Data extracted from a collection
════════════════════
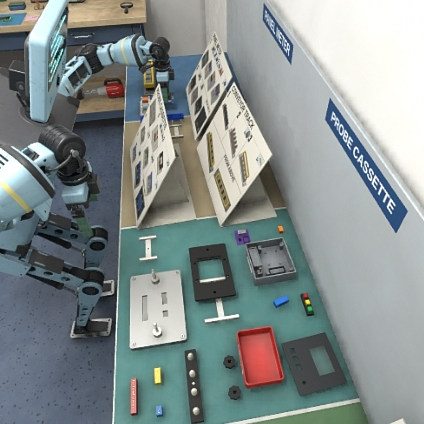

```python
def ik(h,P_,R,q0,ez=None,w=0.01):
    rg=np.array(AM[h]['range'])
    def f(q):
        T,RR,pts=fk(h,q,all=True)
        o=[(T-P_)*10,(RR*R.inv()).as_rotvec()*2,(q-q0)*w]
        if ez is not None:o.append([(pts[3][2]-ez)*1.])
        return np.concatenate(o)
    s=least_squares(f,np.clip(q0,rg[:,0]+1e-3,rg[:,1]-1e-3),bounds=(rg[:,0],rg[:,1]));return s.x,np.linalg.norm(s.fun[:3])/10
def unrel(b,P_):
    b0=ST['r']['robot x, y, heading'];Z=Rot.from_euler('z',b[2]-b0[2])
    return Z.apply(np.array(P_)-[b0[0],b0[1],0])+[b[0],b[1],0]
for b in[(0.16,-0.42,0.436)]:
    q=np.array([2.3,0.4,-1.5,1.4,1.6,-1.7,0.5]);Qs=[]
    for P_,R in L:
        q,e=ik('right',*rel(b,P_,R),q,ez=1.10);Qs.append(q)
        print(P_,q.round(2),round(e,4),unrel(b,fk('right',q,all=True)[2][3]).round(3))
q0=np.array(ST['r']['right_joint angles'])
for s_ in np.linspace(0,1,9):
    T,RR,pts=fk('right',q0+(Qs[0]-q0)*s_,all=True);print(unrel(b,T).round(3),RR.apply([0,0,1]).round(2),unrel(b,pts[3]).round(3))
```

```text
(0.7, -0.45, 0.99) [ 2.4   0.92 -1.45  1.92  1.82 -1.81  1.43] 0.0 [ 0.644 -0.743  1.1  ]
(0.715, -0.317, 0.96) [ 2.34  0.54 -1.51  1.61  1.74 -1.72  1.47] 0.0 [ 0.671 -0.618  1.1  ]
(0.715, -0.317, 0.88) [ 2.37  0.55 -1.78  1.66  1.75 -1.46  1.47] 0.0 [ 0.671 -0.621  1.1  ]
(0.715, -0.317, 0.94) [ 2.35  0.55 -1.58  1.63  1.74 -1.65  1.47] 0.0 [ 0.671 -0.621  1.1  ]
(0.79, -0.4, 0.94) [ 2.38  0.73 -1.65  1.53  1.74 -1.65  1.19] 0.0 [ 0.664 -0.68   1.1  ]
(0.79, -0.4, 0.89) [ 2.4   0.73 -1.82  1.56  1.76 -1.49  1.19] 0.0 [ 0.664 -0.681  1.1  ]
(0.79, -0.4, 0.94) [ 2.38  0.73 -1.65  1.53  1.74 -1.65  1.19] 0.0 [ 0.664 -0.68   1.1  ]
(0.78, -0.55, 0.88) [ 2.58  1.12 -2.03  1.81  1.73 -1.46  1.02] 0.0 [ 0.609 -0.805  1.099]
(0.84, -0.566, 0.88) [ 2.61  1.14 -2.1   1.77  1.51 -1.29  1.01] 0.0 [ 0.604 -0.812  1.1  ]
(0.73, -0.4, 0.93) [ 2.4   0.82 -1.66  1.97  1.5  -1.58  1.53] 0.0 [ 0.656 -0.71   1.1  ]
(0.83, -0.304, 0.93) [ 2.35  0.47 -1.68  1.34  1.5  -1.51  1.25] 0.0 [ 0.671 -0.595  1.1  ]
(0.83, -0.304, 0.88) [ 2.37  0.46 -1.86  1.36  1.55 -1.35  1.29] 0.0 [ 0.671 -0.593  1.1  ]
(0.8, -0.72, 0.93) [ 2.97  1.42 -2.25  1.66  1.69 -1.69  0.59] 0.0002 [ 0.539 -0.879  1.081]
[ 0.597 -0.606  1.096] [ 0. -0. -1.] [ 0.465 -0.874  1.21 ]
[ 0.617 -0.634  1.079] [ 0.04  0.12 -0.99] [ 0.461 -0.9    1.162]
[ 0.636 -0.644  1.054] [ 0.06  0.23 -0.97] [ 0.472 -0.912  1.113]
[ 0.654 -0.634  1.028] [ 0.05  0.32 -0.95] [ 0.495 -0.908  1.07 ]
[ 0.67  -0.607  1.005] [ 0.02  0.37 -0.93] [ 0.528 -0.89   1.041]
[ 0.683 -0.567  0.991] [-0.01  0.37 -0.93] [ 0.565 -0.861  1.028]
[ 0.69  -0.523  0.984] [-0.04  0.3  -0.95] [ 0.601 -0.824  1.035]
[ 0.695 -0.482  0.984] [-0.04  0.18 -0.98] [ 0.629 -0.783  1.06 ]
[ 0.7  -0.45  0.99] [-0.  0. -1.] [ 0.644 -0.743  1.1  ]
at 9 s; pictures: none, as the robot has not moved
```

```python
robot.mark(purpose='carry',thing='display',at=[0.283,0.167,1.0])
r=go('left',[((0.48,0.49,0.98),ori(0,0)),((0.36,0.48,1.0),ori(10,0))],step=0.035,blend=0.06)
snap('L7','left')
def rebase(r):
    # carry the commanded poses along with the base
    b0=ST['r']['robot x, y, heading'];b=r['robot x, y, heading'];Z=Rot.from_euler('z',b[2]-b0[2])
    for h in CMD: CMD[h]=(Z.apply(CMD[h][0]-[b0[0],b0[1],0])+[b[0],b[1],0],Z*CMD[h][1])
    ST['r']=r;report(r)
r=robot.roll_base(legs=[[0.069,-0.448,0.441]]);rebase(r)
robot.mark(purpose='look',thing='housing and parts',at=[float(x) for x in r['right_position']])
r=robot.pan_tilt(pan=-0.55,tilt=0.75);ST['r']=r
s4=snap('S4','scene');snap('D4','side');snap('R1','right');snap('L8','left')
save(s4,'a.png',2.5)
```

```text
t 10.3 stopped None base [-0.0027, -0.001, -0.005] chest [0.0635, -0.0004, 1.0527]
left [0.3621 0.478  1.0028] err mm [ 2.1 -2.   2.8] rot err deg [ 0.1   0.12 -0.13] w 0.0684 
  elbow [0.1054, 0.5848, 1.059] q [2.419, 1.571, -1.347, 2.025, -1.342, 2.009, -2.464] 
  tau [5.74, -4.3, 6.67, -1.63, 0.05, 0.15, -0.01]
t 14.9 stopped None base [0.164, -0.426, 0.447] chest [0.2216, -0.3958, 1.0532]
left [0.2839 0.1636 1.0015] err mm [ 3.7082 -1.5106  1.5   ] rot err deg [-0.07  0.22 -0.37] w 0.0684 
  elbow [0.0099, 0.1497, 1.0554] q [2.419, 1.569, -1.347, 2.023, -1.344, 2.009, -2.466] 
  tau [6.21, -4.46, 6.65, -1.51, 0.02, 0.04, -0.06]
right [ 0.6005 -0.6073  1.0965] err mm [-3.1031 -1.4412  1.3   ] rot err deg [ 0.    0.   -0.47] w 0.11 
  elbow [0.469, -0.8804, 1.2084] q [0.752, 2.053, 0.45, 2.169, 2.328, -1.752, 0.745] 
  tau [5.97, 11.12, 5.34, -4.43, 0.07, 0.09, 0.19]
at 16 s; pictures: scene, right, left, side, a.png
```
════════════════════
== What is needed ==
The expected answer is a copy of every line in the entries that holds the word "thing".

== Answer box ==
robot.mark(purpose='carry',thing='display',at=[0.283,0.167,1.0])
robot.mark(purpose='look',thing='housing and parts',at=[float(x) for x in r['right_position']])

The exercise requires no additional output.